Conseguenze giudiziarie
Le conseguenze più dirette del mandato di arresto sono certamente quelle di natura giuridica. Malgrado le dichiarazioni di Tajani, dopo l’emanazione di un mandato d’arresto da parte della CPI c’è poco da «valutare» o «interpretare»: si deve semplicemente rispondere ai propri doveri. Le decisioni della Corte Penale, infatti, sono vincolanti e i Paesi firmatari hanno l’obbligo di rispettarli. I mandati di cattura, di preciso, stabiliscono che i Paesi arrestino le persone coinvolte nel caso in cui esse mettano piede nel loro territorio, per poi consegnarle al Tribunale. Gli stessi Stati Uniti hanno ricordato spesso questi doveri ai firmatari, specialmente nel caso dei mandati contro Putin. L’ultima volta risale giusto allo scorso settembre, quando Putin è volato in Mongolia nel suo primo viaggio in un Paese firmatario dello Statuto di Roma da quando è sotto ordine di cattura internazionale. Come prevedibile, la Mongolia non lo ha arrestato.

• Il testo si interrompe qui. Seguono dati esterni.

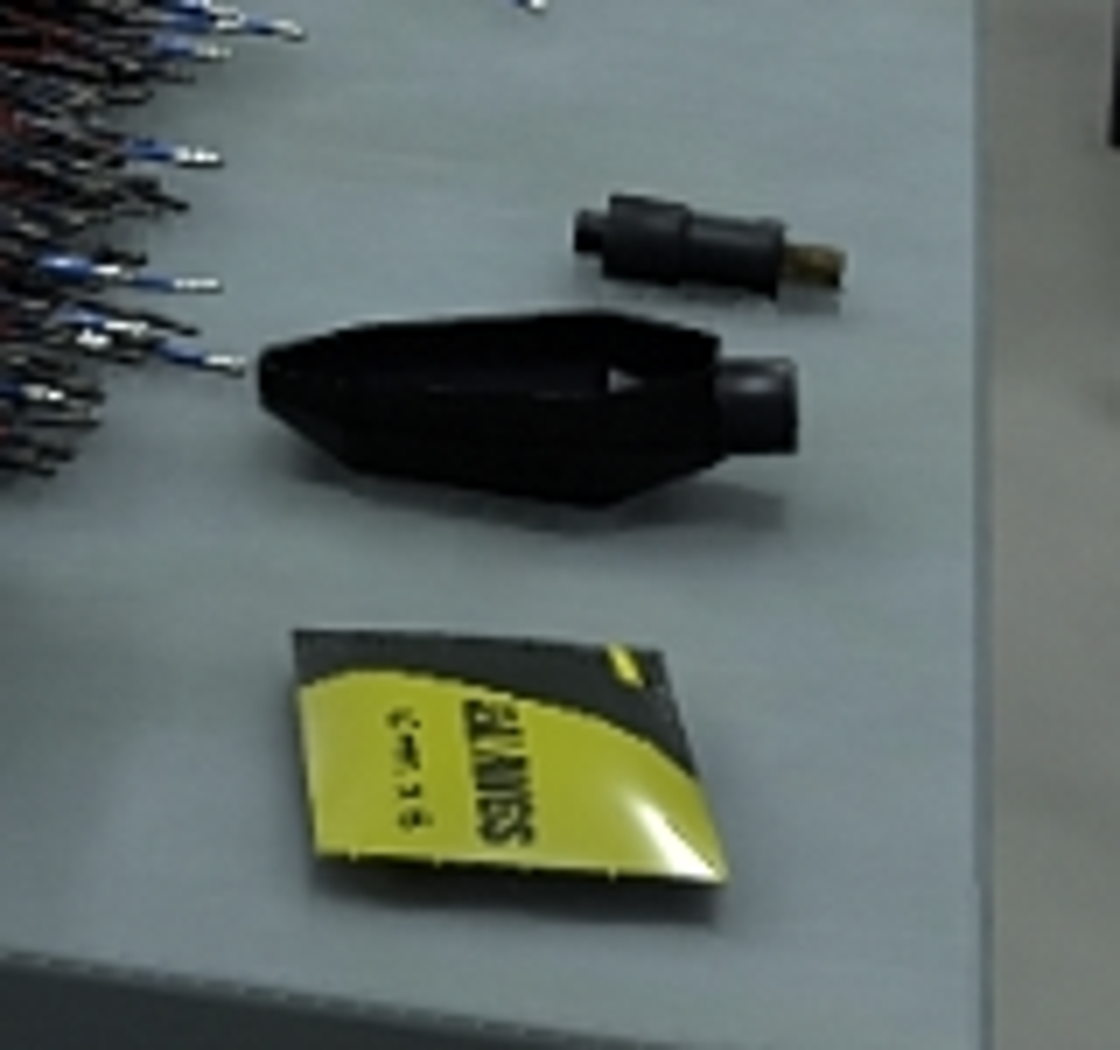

La CPI, dopo tutto, si fonda sul principio di cooperazione degli Stati e non è dotata di alcun organo esecutivo che renda efficaci le proprie decisioni. Tra i firmatari, tra l’altro, vi è un’importante lista di grandi assenti, tra cui si annoverano Stati Uniti, Russia, Cina, e la stessa Israele. Va comunque fatto un distinguo: uno dei principi fondativi dell’Italia e di quasi tutti i Paesi europei è quello della separazione dei poteri. Nel caso in cui Netanyahu dovesse atterrare in Italia, a prendersi carico dell’onere sarebbe l’autorità giudiziaria; risulta insomma improbabile che egli non venga arrestato nel caso arrivasse in un Paese comunitario. Le conseguenze giudiziarie dei mandati di arresto, tuttavia, sono facilmente evitabili: Gallant è stato licenziato, mentre Netanyahu può farsi rappresentare in Europa dai suoi alleati, e intanto continuare a viaggiare indisturbato negli USA. Se poi la crisi interna in Israele dovesse farsi tanto forte da costringerlo a dimettersi, il nuovo capo del governo non sarebbe soggetto ad alcun mandato di cattura, e potrebbe continuare indisturbato il genocidio del popolo palestinese.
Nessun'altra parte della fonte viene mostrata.